The police told me later that he hadn’t been wearing his seat belt and flew through the windshield after the collision with the other car. They said he was dead, though, even before he flew through, his neck having snapped when his head hit the steering wheel on impact.

His body had landed half a block away. When the paramedics rolled me through the street strapped on the gurney, I turned my head in time to see them covering his battered body.

I wish I hadn’t. That image will haunt me until the day I die. So will the other image I saw before I passed out: beside an upside-down, butchered car, the paramedics were placing a sheet over the now lifeless body of a six-year-old girl.

“Amelia? Are you okay?” Aiden’s soft tone brings me back to the present.

He puts his hand on my shoulder, and I can feel his heat practically burning through my thin T-shirt. I bring my hand up to my face and wipe away the traitorous tears that have escaped.
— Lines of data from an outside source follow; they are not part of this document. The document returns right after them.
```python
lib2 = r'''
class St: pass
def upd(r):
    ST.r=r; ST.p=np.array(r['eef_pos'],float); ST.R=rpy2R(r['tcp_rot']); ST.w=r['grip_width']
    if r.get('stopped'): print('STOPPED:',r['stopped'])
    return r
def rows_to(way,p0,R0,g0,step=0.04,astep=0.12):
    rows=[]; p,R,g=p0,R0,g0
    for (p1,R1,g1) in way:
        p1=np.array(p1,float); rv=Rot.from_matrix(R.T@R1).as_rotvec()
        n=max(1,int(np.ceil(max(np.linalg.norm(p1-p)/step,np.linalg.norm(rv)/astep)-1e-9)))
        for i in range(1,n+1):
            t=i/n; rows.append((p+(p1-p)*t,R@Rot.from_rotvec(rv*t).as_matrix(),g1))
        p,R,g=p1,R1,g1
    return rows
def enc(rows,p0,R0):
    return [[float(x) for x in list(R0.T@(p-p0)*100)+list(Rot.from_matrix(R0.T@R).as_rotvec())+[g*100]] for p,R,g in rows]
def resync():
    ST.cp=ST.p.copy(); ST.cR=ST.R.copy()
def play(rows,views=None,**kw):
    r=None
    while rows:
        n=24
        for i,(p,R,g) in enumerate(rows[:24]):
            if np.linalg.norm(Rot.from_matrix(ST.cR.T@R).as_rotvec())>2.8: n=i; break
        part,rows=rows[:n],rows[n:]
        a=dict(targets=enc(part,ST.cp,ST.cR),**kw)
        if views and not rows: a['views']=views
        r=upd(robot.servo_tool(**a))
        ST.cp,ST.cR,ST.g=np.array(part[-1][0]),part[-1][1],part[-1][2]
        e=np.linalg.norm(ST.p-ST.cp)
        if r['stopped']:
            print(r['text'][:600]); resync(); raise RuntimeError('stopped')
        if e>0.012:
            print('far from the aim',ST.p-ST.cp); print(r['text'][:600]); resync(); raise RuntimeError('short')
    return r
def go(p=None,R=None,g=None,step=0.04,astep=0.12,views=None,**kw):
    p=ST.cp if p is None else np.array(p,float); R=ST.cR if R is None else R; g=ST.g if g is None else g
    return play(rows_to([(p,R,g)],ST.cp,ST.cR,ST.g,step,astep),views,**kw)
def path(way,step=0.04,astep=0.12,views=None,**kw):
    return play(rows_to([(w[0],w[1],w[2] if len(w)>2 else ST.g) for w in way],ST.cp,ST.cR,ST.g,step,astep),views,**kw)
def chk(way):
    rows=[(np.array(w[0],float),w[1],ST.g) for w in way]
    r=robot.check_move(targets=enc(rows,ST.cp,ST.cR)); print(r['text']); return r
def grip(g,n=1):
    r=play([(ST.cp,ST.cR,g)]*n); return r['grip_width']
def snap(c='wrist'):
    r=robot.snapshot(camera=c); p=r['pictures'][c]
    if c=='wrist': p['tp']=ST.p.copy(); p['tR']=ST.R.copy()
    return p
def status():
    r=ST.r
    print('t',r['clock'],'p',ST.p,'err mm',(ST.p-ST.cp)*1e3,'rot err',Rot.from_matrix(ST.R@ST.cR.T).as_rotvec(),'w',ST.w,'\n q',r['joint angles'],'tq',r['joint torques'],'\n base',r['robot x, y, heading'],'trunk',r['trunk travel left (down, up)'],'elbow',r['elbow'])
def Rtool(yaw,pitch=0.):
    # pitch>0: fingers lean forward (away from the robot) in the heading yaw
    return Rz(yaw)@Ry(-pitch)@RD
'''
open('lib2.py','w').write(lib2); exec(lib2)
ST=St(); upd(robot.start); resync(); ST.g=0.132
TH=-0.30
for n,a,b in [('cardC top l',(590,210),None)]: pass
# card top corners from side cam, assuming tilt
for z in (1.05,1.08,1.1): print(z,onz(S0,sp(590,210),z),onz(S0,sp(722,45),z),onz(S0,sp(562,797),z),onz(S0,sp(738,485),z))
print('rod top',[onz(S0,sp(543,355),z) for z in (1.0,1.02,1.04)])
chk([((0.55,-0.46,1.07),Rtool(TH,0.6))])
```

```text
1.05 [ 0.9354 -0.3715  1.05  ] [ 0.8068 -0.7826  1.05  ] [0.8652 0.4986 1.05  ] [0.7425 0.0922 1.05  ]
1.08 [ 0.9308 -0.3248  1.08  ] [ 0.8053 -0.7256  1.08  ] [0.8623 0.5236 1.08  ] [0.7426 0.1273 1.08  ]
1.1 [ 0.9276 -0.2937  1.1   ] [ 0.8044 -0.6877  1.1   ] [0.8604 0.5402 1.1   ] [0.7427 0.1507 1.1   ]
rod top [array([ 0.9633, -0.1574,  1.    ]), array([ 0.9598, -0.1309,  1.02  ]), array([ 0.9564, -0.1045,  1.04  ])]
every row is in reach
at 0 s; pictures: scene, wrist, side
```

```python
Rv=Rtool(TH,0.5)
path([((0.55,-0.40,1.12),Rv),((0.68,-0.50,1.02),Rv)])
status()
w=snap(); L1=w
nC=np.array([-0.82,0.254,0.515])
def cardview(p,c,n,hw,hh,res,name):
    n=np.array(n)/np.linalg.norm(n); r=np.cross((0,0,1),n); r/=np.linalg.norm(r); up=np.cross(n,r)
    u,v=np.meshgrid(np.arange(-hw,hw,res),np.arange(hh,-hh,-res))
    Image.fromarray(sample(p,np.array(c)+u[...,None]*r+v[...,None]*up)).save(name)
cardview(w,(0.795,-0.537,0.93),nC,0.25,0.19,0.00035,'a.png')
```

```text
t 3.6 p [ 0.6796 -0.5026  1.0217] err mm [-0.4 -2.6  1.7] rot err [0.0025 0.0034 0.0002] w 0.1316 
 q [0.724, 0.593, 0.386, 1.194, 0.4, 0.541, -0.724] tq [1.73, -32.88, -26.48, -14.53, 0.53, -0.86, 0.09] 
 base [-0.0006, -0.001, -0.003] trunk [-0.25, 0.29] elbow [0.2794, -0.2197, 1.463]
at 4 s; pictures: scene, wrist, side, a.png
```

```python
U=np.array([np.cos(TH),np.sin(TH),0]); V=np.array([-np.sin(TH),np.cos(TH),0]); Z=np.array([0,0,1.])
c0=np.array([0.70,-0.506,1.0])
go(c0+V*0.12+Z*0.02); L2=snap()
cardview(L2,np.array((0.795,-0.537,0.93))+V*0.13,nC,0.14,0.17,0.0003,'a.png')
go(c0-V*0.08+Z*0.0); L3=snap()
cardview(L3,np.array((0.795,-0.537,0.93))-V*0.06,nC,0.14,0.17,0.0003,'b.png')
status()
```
How long was I zoned out for? Aiden doesn’t seem annoyed; he looks genuinely concerned. I nod mutely, answering his question, and wipe the last few tears that stream down my cheek. I feel his thumb on my shoulder move slowly back and forth, comforting me in a way I never imagined such a small action could.

“Were you—were you hurt?”

I look back at him and nod again. “Broken arm, broken ribs, sprained wrist, concussion, some cuts and bruises. I was really lucky though. My dad—” I choke up again and look away.

It’s been so long since I actually thought about my dad—about the trauma of what I went through that night. It was always overshadowed by everything else that happened after that day. I never actually thought about the fact that I was there when my dad died. I could’ve done something, done anything differently to have prevented that. He could still be here. I could still be at home instead of constantly moving. And Sabrina . . .

“My dad.” I try again, staring at the wall. “He went through the windshield before the car rolled. They told me he died quickly, and that he was probably too drunk to feel anything.” I chuckle humorlessly. “As if that’s supposed to make me feel better.”